This Spirit within continues to affirm our of God status, our participation in spiritual life as persons deriving the new birth from the Spirit: "For his Spirit joins with our spirit to affirm that we are God’s children" (Romans 8.16, NLT).
The "heart" where dwells the "Spirit of his Son," the Son being sent there, I Peter 3.4 refers to as the place of the "hidden person": "Do not let your adorning be external—the braiding of hair and the putting on of gold jewelry, or the clothing you wear—but let your adorning be the hidden person of the heart with the imperishable beauty of a gentle and quiet spirit, which in God’s sight is very precious" (I Peter 3.3-4, ESV).
In this place of the hidden person, a mystery takes place. This mystery is a communion of silence. In the cell of the heart, the Spirit speaks to the Father, our Source. Silence is both setting for the affirmation of our being born of the Spirit and our prayer to the Father. The Spirit of Christ Jesus, the Holy Spirit, prays, crying out, "Abba," or "Father."

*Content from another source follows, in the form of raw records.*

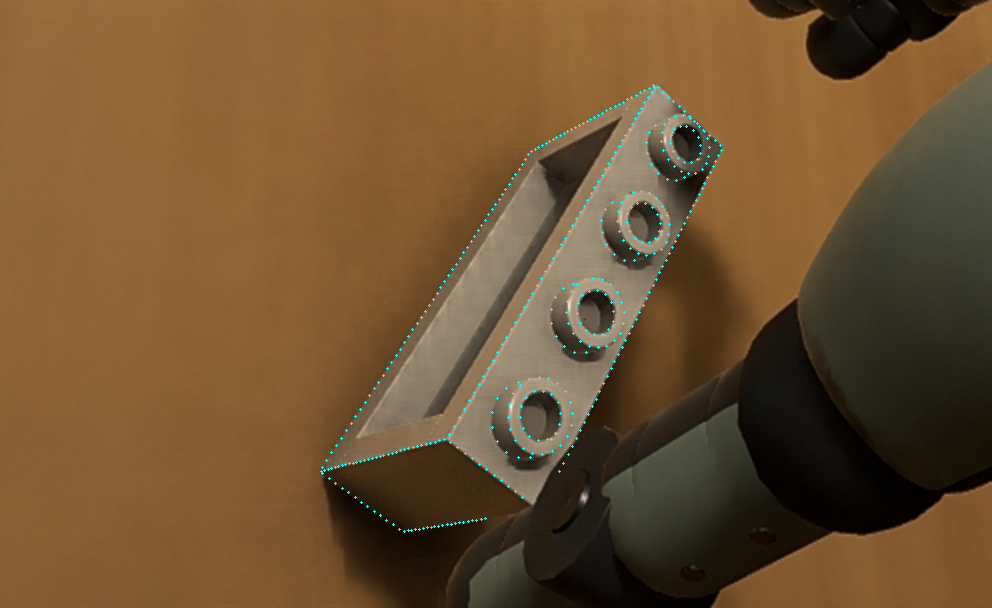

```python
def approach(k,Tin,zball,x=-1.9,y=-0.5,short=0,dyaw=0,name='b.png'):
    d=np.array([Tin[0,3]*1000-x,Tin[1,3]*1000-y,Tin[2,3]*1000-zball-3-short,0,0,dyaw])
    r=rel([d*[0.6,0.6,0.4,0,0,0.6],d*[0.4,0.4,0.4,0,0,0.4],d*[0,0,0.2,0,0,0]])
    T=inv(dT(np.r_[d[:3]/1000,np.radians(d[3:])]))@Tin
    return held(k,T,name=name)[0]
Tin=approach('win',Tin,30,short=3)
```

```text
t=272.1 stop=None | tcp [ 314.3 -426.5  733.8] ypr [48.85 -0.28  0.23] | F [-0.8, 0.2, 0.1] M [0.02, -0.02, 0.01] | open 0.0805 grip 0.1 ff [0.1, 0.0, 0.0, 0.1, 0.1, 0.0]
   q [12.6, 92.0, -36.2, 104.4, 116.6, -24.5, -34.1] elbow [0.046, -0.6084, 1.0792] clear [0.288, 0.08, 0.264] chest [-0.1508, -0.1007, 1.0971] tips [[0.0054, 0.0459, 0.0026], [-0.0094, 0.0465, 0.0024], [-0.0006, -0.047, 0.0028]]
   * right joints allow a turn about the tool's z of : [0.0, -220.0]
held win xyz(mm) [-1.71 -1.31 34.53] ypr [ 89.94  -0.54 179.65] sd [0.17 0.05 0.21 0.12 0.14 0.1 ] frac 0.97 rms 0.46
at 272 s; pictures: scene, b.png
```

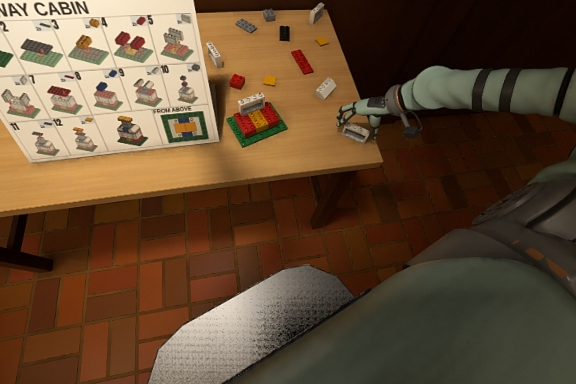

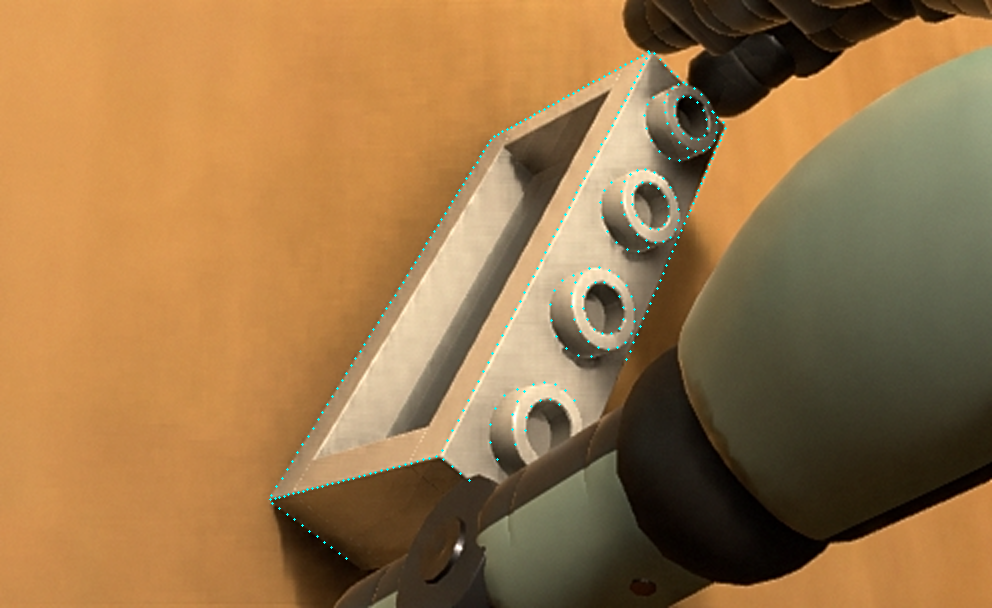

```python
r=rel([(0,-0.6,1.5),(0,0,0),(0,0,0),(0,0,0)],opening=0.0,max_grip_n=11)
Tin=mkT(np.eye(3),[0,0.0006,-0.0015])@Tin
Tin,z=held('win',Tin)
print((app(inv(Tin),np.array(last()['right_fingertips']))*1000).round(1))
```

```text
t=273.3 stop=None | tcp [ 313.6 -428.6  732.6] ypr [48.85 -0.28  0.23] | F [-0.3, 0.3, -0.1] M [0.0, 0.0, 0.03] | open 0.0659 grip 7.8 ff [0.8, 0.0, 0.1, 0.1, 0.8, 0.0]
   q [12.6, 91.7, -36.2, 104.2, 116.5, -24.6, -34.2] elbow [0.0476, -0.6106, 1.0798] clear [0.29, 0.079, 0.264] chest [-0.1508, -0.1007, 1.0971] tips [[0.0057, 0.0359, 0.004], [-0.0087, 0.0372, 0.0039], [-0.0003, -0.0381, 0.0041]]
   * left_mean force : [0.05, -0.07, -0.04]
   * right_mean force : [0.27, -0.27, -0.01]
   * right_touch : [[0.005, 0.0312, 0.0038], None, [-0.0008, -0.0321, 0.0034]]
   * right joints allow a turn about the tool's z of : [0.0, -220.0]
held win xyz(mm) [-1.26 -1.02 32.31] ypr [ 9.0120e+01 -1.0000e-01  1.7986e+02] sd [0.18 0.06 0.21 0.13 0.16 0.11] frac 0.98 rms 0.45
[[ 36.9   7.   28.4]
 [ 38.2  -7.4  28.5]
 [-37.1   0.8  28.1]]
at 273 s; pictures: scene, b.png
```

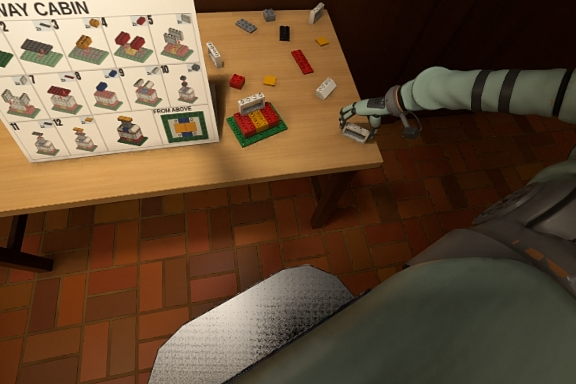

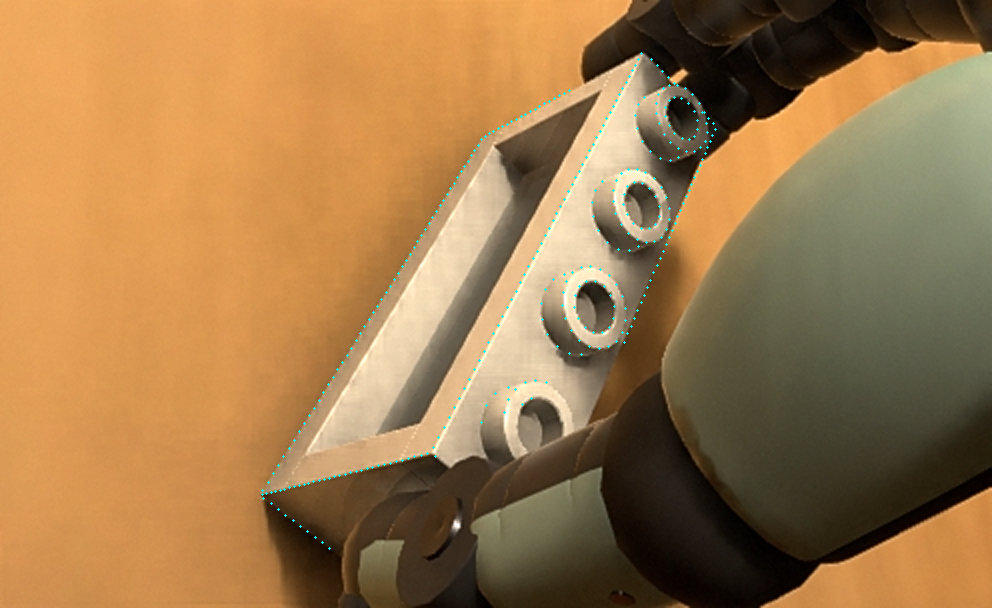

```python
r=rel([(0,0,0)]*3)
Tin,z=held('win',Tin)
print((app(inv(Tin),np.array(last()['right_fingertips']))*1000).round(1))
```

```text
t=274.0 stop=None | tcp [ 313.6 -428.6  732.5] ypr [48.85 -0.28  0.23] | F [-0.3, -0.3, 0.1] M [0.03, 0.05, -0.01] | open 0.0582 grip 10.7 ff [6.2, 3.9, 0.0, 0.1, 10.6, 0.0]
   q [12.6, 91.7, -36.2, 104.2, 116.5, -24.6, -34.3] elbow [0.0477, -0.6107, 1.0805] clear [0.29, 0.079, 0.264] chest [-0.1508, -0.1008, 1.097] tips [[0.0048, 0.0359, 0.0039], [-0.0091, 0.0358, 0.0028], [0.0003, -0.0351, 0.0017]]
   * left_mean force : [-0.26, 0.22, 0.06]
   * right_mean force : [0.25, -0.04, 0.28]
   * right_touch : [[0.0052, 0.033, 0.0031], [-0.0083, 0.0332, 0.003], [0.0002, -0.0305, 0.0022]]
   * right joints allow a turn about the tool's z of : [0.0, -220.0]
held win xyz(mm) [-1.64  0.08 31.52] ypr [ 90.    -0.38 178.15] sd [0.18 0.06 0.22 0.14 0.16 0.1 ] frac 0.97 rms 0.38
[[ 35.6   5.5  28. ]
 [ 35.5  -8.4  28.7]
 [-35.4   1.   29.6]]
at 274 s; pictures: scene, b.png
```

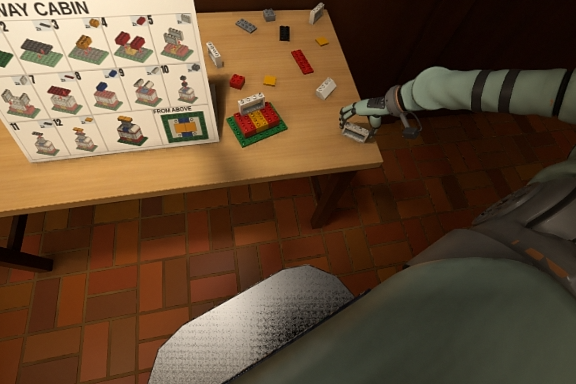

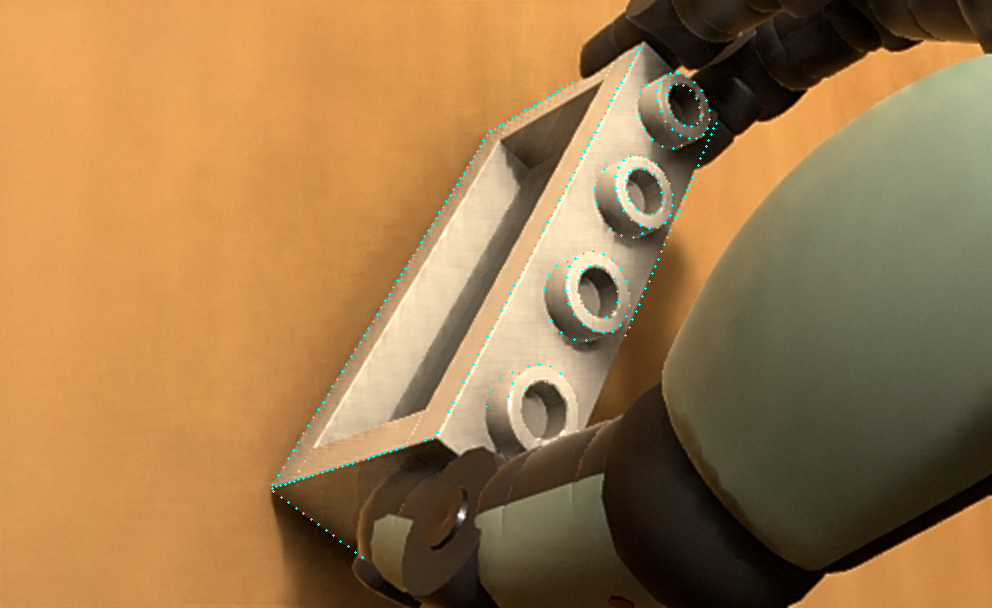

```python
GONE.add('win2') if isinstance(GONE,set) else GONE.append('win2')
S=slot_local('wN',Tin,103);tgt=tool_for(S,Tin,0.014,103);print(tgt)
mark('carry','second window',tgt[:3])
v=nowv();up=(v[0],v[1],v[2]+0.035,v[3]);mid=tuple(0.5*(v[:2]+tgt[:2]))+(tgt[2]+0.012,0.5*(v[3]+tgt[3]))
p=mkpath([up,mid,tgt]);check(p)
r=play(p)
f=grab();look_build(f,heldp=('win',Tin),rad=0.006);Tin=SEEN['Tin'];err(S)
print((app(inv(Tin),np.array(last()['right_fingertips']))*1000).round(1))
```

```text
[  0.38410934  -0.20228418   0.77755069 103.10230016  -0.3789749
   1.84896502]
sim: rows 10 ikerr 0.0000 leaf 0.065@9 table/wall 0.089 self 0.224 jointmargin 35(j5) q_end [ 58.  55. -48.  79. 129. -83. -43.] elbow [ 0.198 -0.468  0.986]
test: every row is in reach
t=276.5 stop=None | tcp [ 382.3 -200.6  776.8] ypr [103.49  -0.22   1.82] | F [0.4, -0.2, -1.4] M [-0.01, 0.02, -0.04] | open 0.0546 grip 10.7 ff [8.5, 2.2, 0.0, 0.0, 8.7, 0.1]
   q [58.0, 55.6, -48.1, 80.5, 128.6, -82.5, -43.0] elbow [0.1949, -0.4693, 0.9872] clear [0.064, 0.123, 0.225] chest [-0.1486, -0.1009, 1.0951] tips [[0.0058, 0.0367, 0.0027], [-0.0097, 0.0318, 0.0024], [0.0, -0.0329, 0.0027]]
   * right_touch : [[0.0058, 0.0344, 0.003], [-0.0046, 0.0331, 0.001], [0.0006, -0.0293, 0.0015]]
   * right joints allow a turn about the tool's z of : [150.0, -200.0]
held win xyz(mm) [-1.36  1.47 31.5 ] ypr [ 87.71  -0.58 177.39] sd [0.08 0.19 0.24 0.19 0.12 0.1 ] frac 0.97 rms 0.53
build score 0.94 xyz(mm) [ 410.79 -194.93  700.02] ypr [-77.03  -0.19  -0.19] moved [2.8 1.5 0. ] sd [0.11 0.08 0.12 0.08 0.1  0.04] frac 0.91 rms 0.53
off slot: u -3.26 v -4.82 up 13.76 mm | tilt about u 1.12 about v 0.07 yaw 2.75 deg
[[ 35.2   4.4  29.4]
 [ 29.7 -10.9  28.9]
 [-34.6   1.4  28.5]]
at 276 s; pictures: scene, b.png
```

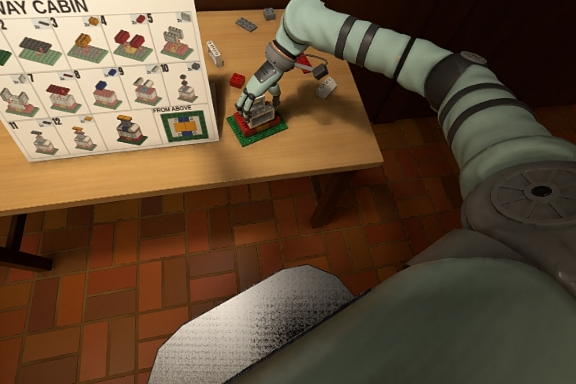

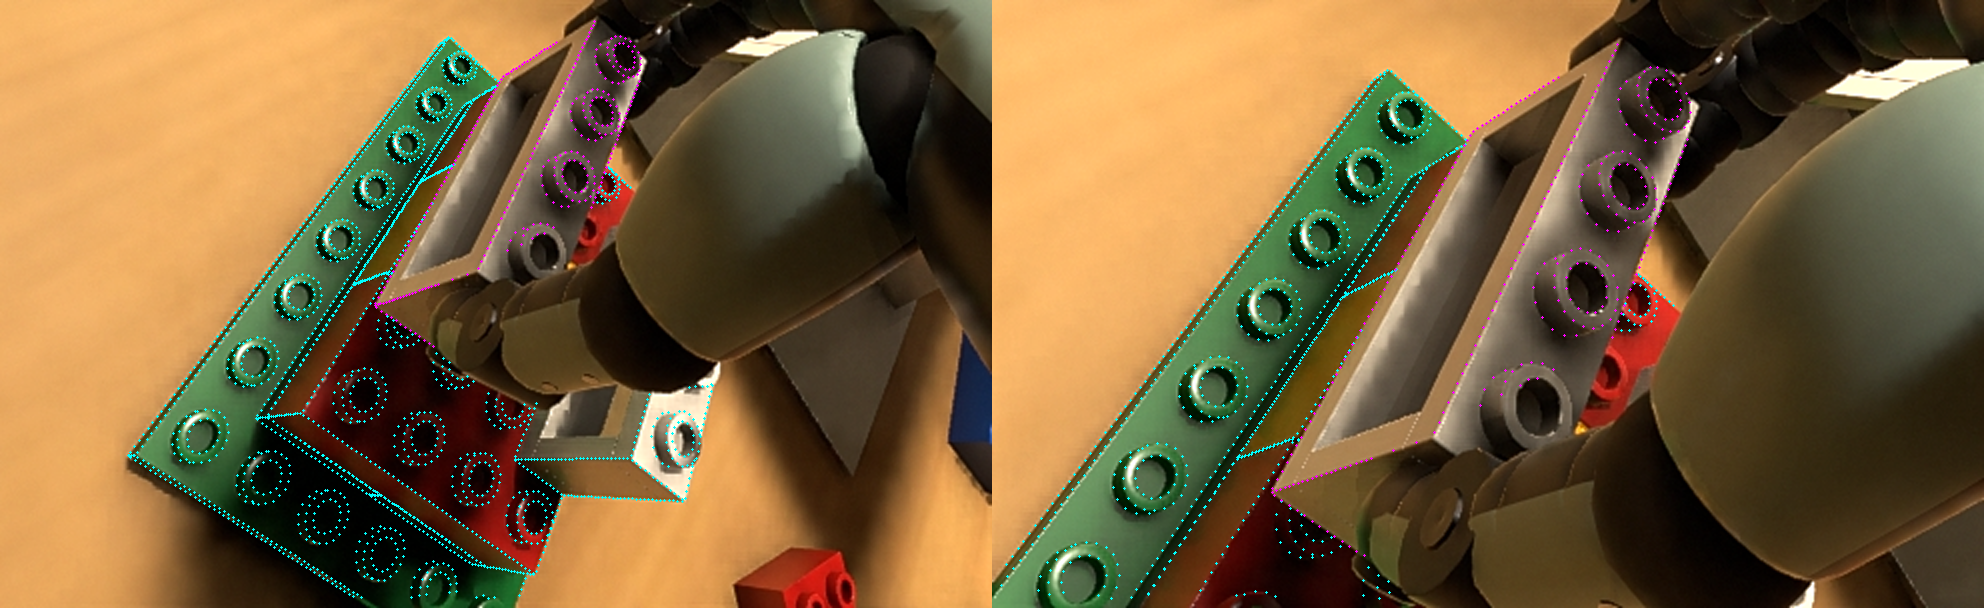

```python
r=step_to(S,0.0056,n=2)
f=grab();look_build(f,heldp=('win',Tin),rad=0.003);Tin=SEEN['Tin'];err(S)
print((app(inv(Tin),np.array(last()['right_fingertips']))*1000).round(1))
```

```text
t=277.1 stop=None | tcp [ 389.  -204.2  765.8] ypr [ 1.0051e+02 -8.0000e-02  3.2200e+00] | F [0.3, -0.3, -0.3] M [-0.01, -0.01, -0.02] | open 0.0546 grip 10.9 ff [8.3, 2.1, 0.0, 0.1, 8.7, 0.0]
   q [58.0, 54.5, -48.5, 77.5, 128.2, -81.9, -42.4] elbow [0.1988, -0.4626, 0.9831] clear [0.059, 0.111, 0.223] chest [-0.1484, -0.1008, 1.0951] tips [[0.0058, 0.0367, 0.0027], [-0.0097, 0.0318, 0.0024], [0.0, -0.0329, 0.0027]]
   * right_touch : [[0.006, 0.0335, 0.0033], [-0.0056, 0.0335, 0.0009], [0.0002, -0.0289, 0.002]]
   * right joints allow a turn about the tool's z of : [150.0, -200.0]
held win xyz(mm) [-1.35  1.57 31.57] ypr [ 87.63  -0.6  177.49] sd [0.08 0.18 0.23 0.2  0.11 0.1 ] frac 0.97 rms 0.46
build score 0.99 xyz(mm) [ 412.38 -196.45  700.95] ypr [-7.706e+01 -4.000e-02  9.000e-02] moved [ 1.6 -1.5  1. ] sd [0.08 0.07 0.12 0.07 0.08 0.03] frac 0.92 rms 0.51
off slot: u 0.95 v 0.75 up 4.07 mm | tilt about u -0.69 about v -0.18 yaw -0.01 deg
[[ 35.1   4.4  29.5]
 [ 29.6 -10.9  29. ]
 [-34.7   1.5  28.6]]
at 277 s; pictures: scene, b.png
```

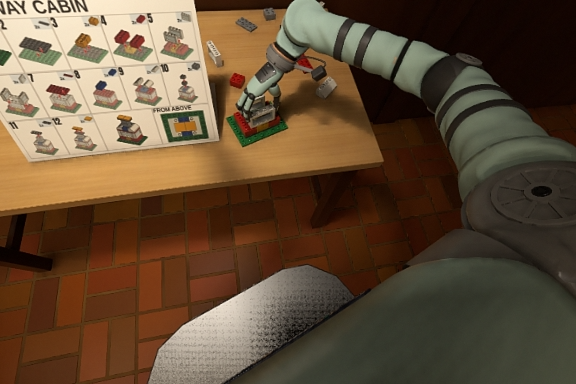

These spiritual truths validate and encourage Silent Prayer, or Contemplation. Mystical Prayer, the Prayer of Silence, flows from our trust that we can enter, by Grace, into the silence of communion already going on in our hearts.
Bernard of Clairvaux refers to the contemplative experience as "sleep" or "death." This sleep, then, is sleeping to the consciousness of what keeps us from loving union with God. This death, then, is a death to what keeps us from living out of the inner person of the heart, where spirit mingles with the Spirit.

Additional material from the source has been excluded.